In light of the tragic (DO NOT @ ME) news that Johnny Flynn (JOHNNY! FLYNN!) will be playing David Bowie (DDAAVVIIDD BBOOWWIIEE) I present to you a list of seven actors who should instead play Bowie across the course of a single film (one more than the bad Bob Dylan film):
We begin with Florence Pugh as fresh faced 60s Bowie. Debut self-titled album. Space Oddity a novelty hit but hasn’t quite found his vibe yet.
Then - and bear with me here - DONALD GLOVER AS ZIGGY STARDUST. Be real, no-one is ever going to *mimic* a Ziggy performance. Wouldn’t you rather just see the interpretation to end all interpretations? GIVE ALL YOUR MONEY TO THIS IDEA I JUST HAD.
Thin White Duke = TSwintz. You knew she was coming, and this is entirely correct. No justification needed.
Then my favourite scene of the film: Nina Simone and David Bowie help each other through their dark nights of the soul. Bowie records Wild is the Wind. Cillian Murphy as Bowie, Alfre Woodard as Simone. One take. Both receive Oscar nominations.
TIME FOR SOME COMIC RELIEF. Flight of the Conchords perform Dancing in the Street as Bowie/Jagger. No-one knows what to make of this bit of the film but it becomes its most YouTubed scene.
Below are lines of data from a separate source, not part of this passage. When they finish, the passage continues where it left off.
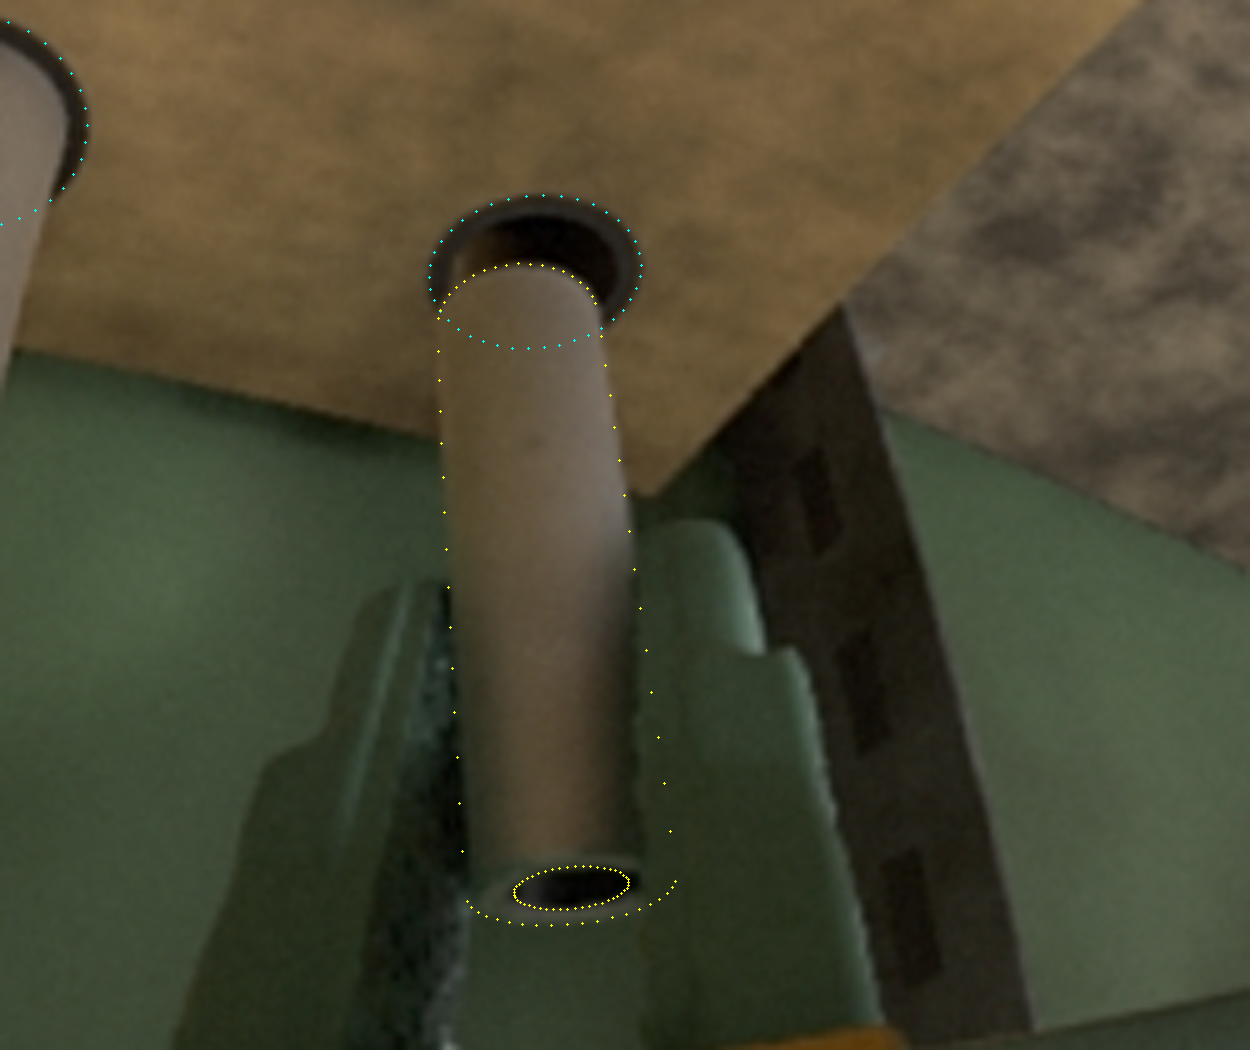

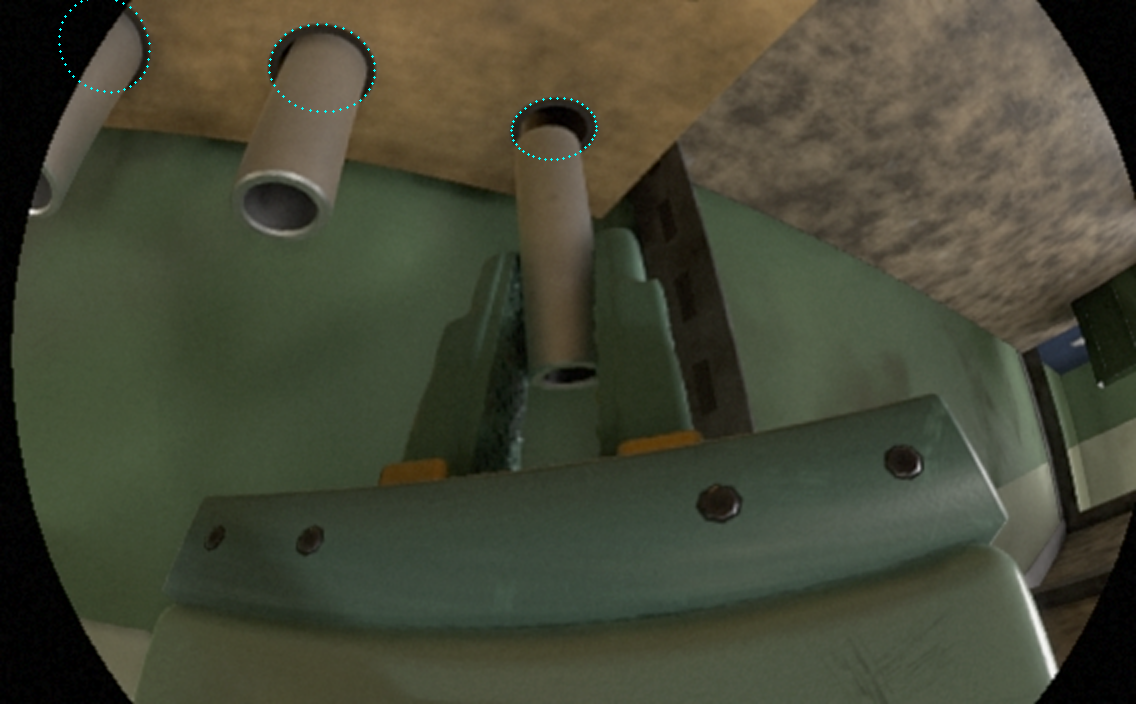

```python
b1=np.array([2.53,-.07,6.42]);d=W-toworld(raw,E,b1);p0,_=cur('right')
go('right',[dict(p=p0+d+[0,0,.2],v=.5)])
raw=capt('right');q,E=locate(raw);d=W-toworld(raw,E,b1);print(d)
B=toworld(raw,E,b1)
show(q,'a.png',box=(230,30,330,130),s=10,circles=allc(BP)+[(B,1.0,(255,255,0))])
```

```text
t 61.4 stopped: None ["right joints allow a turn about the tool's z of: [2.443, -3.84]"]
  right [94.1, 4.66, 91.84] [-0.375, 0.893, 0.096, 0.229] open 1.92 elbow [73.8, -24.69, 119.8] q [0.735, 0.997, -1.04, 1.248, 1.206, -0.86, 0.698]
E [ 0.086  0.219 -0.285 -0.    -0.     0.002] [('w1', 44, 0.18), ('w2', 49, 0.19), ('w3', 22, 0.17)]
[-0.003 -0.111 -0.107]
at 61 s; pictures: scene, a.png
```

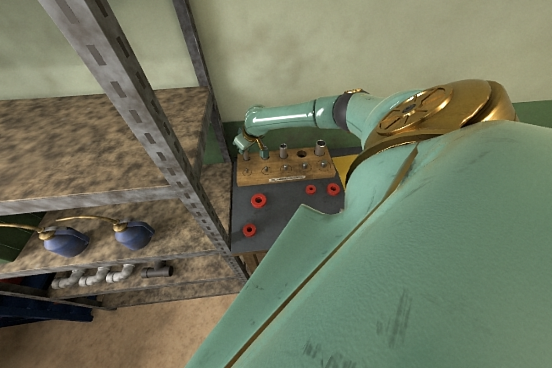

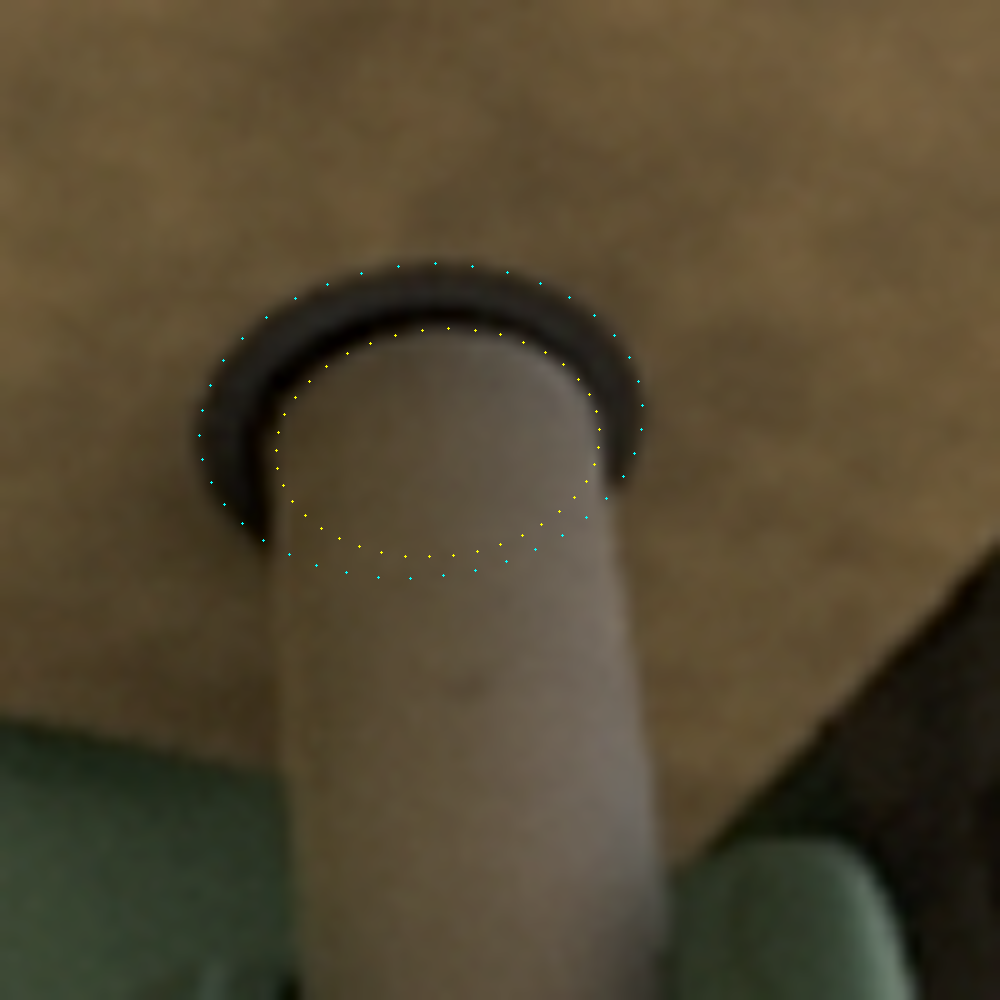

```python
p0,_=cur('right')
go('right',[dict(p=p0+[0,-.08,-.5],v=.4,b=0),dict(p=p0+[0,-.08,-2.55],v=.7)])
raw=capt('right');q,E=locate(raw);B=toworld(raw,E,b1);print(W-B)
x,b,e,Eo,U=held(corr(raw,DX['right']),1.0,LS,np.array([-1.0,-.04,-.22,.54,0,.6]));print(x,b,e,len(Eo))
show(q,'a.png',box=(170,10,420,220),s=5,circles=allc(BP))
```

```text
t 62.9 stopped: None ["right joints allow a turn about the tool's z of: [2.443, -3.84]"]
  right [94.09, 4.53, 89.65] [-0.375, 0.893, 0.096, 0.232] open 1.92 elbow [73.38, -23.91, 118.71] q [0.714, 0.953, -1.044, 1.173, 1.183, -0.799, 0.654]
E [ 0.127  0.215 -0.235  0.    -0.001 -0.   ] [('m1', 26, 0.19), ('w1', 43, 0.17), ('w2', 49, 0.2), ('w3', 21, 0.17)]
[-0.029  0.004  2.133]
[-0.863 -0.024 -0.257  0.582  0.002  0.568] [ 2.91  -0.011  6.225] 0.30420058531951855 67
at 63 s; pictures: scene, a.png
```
A Bowie film wouldn’t be complete without a nod towards Labyrinth. It’s Nick Cave as Jareth the Goblin King.
Time to wrap up. Mads Mikkelsen gracefully guides us through the Elder Statesman years. The film ends with I Can’t Give Everything Away and Dollar Days plays over the credits. Everyone cries and drinks and holds their loved ones. Johnny Flynn is not invited to the premiere.
Thanks to @daveralf, @papercuttheatre and a bottle of wine for helping me come up with these. I’m available for all your well-intentioned but wildly ill-conceived pop culture projects, call me hollywood
You can follow @RafaellaMarcus.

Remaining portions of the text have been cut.